In 2003, Simonit and Sirch launched their four principles within the context of their vine-training consultancy business, I Preparatori d’Uva (The Grape Preparers). Some months later, the ambitious Simonit called Gaja, Piedmont’s most renowned producer, to ask legendary winemaker Angelo Gaja if he would be interested in his four principles. ‘Surely, I thought, the producers of the finest wines will be keen to ensure their vines age well?’ Sitting in his car waiting to be connected, he considered how best to present his business in a short space of time. He assumed he would have to get through layers of administrators before reaching the boss. What should he say to increase his likelihood of being put through?

Instead, when the phone was answered, it was by Gaja himself.
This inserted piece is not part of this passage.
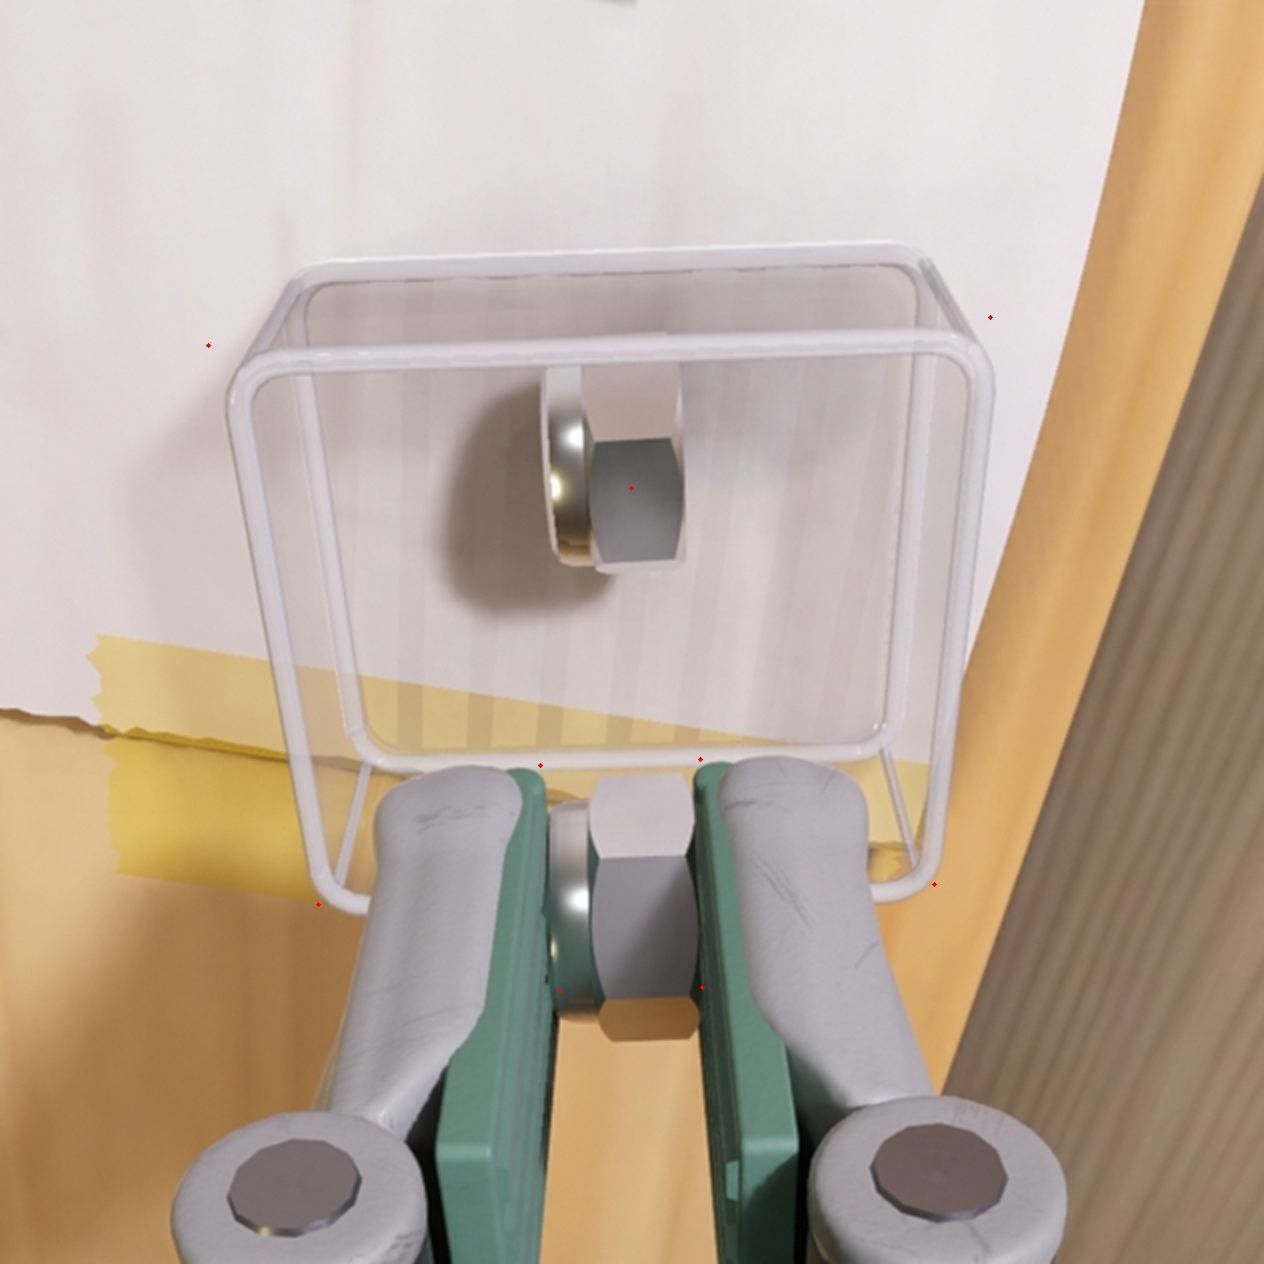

After hearing Simonit explain his approach, the patriarch agreed to visit the campus they had established on Schiopetto’s property. Two weeks later, Gaja arrived with a team of eight – four workers from his eponymous Piedmont estate and four from his Tuscan estate Ca’ Marcanda. After the visit, Simonit and Sirch had a contract with Gaja. Soon after, as word spread of this innovative pruning approach, consulting contracts also opened with sparkling producers Bellavista in Franciacorta and Ferrari in Trentino, followed by Tasca d’Almerita in Sicily, Ornellaia in Tuscany and Feudi di San Gregorio in Campania.

Surely, I thought, the producers of the finest wines will be keen to ensure their vines age well?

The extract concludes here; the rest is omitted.